A vitória brasileira do almirante Barroso na Batalha do Riachuelo, já em 1865, levou à destruição da frota paraguaia. A partir daí, as forças da Tríplice Aliança passaram a ter a iniciativa na guerra, controlando os rios, principais meios de comunicação da Bacia Platina, até a vitória definitiva em 1870.
Simultaneamente ao ataque naval, uma força de 10 mil paraguaios atravessou a província argentina das Missões. Alcançando o rio Uruguai, a força se dividiu em duas colunas e rumaram para o sul, marchando em ambas as margens do rio. O tenente-coronel Antonio de la Cruz Estigarribia, liderou cerca de 7.500 homens na margem leste, e o major Pedro Duarte comandou 5.500 homens na margem oeste. Os paraguaios encontraram pouca resistência dos argentinos na margem oeste ou dos brasileiros na margem leste. López acreditava que se conseguisse controlar o Rio Grande do Sul e invadir o Uruguai, os escravos brasileiros iriam subelevar-se e os recém expulsos blancos uruguaios voltariam a pegar em armas.
Terceira fase da guerra: estagnação (1866-1868)

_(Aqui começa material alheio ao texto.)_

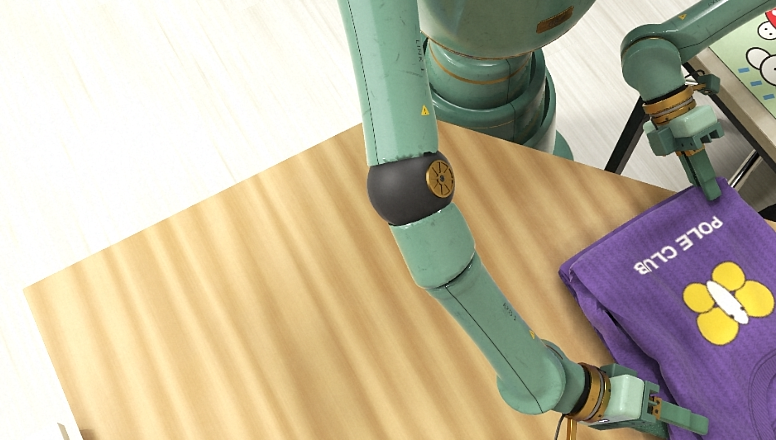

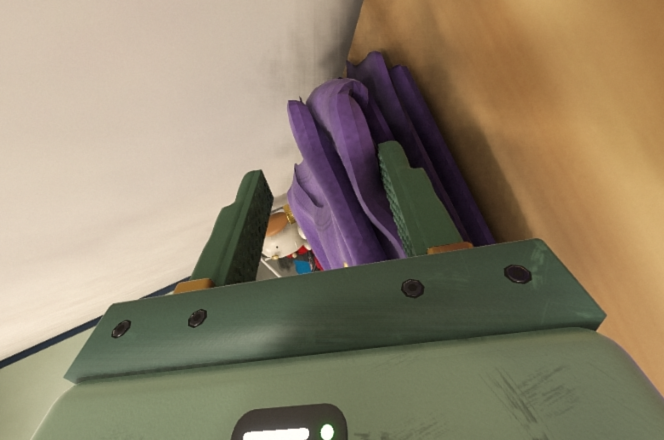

No segundo período da guerra, os desentendimentos entre Osório (comandante das forças brasileiras) e o presidente argentino, que se opunha às perseguições aos paraguaios, levou o governo brasileiro a substituí-lo. Designado em 10 de outubro de 1866 para o comando das forças brasileiras, o marechal Luís Alves de Lima e Silva, marquês e, posteriormente, Duque de Caxias. Assumiu suas funções em Tuiuti, em 19 de novembro, encontrando o exército praticamente paralisado. Os contingentes argentinos e uruguaios vinham sendo retirados aos poucos do exército dos aliados, assolado por epidemias. Desentendimentos entre Venâncio Flores (Uruguai) e Mitre (Argentina) e problemas internos fizeram ambos se retirarem do combate e voltarem a seus países, deixando o Brasil praticamente sozinho. Tamandaré foi substituído no comando da esquadra pelo almirante Joaquim José Inácio, futuro visconde de Inhaúma. Paralelamente, Osório organizou um 3º corpo de exército no Rio Grande do Sul, com mais de cinco mil homens. Na ausência de Mitre, Caxias assume o comando geral e providenciou a reestruturação do exército.

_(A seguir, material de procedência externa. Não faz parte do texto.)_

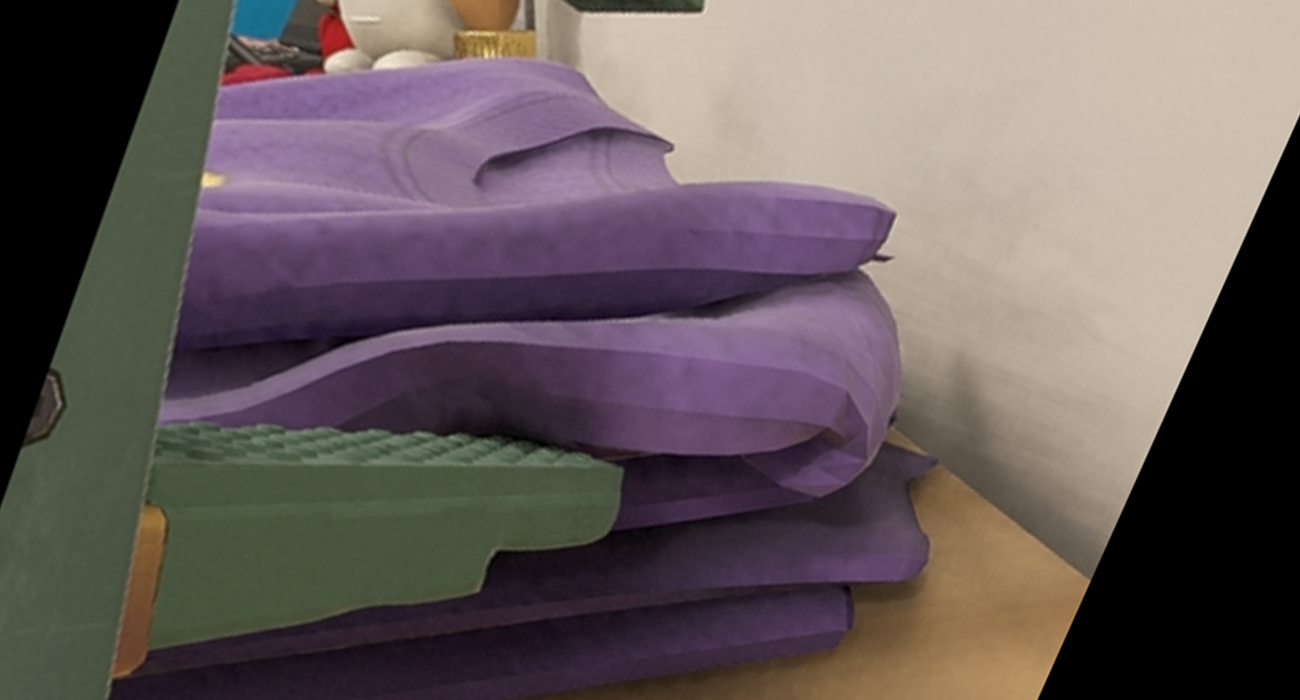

Entre novembro de 1866 e julho de 1867, Caxias organizou um corpo de saúde e um sistema de abastecimento das tropas. Conseguiu também que a esquadra imperial, que se ressentia do comando de Mitre, colaborasse nas manobras contra Humaitá. Nesse período, as operações militares limitaram-se aos conflitos com os paraguaios e a bombardeios da esquadra contra Curupaiti, na província de Santa Fé (Argentina).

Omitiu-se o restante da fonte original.